We have some wonderful furiends at Zoolatry who create beautiful monthly tributes to those who have crossed the Rainbow Bridge. We wanted to share the tributes for our Angel Tribe members Tucker and his sister Jasmine. We sure do miss them!
If you click on the photo it will take you to their memorial page
I am writing this post from the depths of the rawness of recent grief. My beloved Jasmine followed her brother Tucker across the Rainbow Bridge three days ago. Tucker and Jasmine were in my life for 17 years but no matter how many years we have with them, we still want more.
As I suffered through the loss of Tucker in February someone asked me how old he was. When I said 17 the person said, “Well, at 17 he had a good run.” I don’t believe this comment was made to hurt me but it did. This is not the first time someone has dismissed or belittled the grief I’ve suffered at the loss of a fur kid.
It was Tucker’s loss that prompted me to enroll in a certificate course for pet bereavement counseling. I had no idea I would be grieving his sister only four months later and that I would become my own bereavement counselor.

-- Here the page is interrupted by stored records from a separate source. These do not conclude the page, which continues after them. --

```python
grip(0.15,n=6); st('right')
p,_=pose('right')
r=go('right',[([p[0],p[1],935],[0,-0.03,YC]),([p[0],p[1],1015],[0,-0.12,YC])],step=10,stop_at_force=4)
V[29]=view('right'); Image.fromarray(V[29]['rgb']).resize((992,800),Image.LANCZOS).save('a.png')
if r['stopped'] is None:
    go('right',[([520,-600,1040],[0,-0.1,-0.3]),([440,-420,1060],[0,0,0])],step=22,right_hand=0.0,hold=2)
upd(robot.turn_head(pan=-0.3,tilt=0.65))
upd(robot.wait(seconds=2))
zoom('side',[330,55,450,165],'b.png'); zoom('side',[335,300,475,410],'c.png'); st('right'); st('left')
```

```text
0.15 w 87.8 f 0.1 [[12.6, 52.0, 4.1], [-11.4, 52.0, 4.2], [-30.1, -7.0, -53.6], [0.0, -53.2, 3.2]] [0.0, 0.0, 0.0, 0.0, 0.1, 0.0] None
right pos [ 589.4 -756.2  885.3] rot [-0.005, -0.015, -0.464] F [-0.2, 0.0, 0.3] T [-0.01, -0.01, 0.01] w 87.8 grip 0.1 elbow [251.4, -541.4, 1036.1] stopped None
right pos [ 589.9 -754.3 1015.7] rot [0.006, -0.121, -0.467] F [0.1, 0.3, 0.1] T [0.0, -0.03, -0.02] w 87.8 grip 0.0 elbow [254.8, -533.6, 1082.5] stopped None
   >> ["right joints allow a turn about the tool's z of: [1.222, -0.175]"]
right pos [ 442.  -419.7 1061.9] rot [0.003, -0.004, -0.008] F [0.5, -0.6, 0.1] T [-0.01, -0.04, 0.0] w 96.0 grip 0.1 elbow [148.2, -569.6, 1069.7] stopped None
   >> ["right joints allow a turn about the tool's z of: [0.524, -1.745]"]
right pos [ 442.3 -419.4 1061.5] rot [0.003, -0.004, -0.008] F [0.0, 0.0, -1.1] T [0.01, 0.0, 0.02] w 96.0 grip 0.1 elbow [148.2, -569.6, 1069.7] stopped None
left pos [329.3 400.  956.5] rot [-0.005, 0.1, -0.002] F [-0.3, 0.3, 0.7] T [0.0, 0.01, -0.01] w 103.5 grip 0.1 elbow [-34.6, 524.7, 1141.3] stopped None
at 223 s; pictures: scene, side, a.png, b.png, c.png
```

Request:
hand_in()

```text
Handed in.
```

I am learning that each loss is unique and grief takes many forms. The circumstances of the loss of our cats vary, sometimes we have to make the decision to help them over the Rainbow Bridge, and other times that decision is taken out of our hands when our felines pass away suddenly or, we may never have closure as they just disappear.
Grief isn’t logical
Loss is always traumatic but when the loss is sudden or unexpected it can affect us very deeply and for an extended period of time.
This was the case with my beloved coal black, green-eyed mellow tempered and loving Buster. Buster never insisted on anything. He always expressed pleasure at every petting he received, every treat he was offered and every stroll around the back yard. We shared twelve wonderful years together until the evening we were sitting together in the downstairs TV room. He woke from his nap with a scream, had a seizure and died. It was 11:00pm and there was nothing I could do until the next morning. I wrapped him lovingly in a blanket, placed him in a carrier and put him in my car in the garage. My logical mind said, “He’s gone.” My heart and emotions said, “What if you’re wrong?” I worried that it had all been a horrible mistake and that he’d be sitting up in the box wondering why he was in the car. I went out to the garage several times during the night to check on him.
Buster’s ashes were spread in the beautiful memorial rose garden behind my veterinary clinic. I couldn’t bring myself to visit that garden. I moved along in life, shedding tears when I found a favorite toy of his, looked at photographs and when the tape of the moment of his death ran in my head. I believed that time would heal my broken heart and I soldiered on.
It was about a year later I decided I wanted to bring a kitten into the family. I was excited (who doesn’t love a kitten?) and entered the kitten room at the shelter with anticipation. The room was full of sweet little guys – and all of them were black. I felt my chest constrict and my eyes filled with tears. I ran out of the room and the shelter. There was no adoption that day and not for many months later.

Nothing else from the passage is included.